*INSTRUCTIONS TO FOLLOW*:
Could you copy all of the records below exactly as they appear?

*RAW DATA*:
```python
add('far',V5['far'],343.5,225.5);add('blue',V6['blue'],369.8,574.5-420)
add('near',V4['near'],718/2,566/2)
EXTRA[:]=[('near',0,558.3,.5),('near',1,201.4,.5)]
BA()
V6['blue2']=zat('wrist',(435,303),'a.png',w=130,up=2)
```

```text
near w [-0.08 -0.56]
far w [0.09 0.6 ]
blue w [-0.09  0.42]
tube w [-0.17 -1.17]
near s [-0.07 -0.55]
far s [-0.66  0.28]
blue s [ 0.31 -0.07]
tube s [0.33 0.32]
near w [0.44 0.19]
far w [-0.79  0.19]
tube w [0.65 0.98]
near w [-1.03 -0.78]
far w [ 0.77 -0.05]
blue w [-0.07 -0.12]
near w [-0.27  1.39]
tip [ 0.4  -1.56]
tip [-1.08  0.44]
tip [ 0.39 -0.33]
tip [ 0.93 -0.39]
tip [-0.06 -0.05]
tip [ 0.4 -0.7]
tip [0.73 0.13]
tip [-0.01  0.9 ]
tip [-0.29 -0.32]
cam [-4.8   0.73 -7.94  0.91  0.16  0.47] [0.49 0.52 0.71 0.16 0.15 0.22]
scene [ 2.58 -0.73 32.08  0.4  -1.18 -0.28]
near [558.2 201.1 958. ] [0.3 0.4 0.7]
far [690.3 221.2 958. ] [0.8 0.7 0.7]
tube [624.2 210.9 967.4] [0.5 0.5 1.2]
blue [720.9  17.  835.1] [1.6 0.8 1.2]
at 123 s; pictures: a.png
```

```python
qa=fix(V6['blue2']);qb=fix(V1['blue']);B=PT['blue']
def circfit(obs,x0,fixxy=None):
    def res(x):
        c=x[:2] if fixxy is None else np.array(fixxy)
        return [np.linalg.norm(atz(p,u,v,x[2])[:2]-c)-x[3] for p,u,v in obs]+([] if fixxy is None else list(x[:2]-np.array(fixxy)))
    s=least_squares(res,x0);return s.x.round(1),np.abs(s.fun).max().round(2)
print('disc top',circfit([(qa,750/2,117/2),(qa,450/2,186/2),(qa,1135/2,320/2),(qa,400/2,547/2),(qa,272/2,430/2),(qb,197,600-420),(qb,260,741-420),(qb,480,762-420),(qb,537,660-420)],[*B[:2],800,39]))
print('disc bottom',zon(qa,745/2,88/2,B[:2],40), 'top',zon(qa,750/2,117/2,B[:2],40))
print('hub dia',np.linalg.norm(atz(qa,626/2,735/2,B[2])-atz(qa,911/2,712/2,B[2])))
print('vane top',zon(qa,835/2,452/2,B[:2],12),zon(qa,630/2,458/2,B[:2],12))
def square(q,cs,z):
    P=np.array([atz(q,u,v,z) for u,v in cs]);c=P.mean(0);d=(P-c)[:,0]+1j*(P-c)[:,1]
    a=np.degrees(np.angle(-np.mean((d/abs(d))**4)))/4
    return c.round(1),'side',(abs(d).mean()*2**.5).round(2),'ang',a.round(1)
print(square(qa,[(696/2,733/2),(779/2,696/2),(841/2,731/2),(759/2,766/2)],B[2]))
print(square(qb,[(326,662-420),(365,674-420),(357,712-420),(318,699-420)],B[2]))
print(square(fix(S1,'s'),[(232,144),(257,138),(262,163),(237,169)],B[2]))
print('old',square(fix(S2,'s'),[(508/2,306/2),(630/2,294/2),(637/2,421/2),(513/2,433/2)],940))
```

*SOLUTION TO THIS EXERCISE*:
```python
add('far',V5['far'],343.5,225.5);add('blue',V6['blue'],369.8,574.5-420)
add('near',V4['near'],718/2,566/2)
EXTRA[:]=[('near',0,558.3,.5),('near',1,201.4,.5)]
BA()
V6['blue2']=zat('wrist',(435,303),'a.png',w=130,up=2)
```

```text
near w [-0.08 -0.56]
far w [0.09 0.6 ]
blue w [-0.09  0.42]
tube w [-0.17 -1.17]
near s [-0.07 -0.55]
far s [-0.66  0.28]
blue s [ 0.31 -0.07]
tube s [0.33 0.32]
near w [0.44 0.19]
far w [-0.79  0.19]
tube w [0.65 0.98]
near w [-1.03 -0.78]
far w [ 0.77 -0.05]
blue w [-0.07 -0.12]
near w [-0.27  1.39]
tip [ 0.4  -1.56]
tip [-1.08  0.44]
tip [ 0.39 -0.33]
tip [ 0.93 -0.39]
tip [-0.06 -0.05]
tip [ 0.4 -0.7]
tip [0.73 0.13]
tip [-0.01  0.9 ]
tip [-0.29 -0.32]
cam [-4.8   0.73 -7.94  0.91  0.16  0.47] [0.49 0.52 0.71 0.16 0.15 0.22]
scene [ 2.58 -0.73 32.08  0.4  -1.18 -0.28]
near [558.2 201.1 958. ] [0.3 0.4 0.7]
far [690.3 221.2 958. ] [0.8 0.7 0.7]
tube [624.2 210.9 967.4] [0.5 0.5 1.2]
blue [720.9  17.  835.1] [1.6 0.8 1.2]
at 123 s; pictures: a.png
```

```python
qa=fix(V6['blue2']);qb=fix(V1['blue']);B=PT['blue']
def circfit(obs,x0,fixxy=None):
    def res(x):
        c=x[:2] if fixxy is None else np.array(fixxy)
        return [np.linalg.norm(atz(p,u,v,x[2])[:2]-c)-x[3] for p,u,v in obs]+([] if fixxy is None else list(x[:2]-np.array(fixxy)))
    s=least_squares(res,x0);return s.x.round(1),np.abs(s.fun).max().round(2)
print('disc top',circfit([(qa,750/2,117/2),(qa,450/2,186/2),(qa,1135/2,320/2),(qa,400/2,547/2),(qa,272/2,430/2),(qb,197,600-420),(qb,260,741-420),(qb,480,762-420),(qb,537,660-420)],[*B[:2],800,39]))
print('disc bottom',zon(qa,745/2,88/2,B[:2],40), 'top',zon(qa,750/2,117/2,B[:2],40))
print('hub dia',np.linalg.norm(atz(qa,626/2,735/2,B[2])-atz(qa,911/2,712/2,B[2])))
print('vane top',zon(qa,835/2,452/2,B[:2],12),zon(qa,630/2,458/2,B[:2],12))
def square(q,cs,z):
    P=np.array([atz(q,u,v,z) for u,v in cs]);c=P.mean(0);d=(P-c)[:,0]+1j*(P-c)[:,1]
    a=np.degrees(np.angle(-np.mean((d/abs(d))**4)))/4
    return c.round(1),'side',(abs(d).mean()*2**.5).round(2),'ang',a.round(1)
print(square(qa,[(696/2,733/2),(779/2,696/2),(841/2,731/2),(759/2,766/2)],B[2]))
print(square(qb,[(326,662-420),(365,674-420),(357,712-420),(318,699-420)],B[2]))
print(square(fix(S1,'s'),[(232,144),(257,138),(262,163),(237,169)],B[2]))
print('old',square(fix(S2,'s'),[(508/2,306/2),(630/2,294/2),(637/2,421/2),(513/2,433/2)],940))
```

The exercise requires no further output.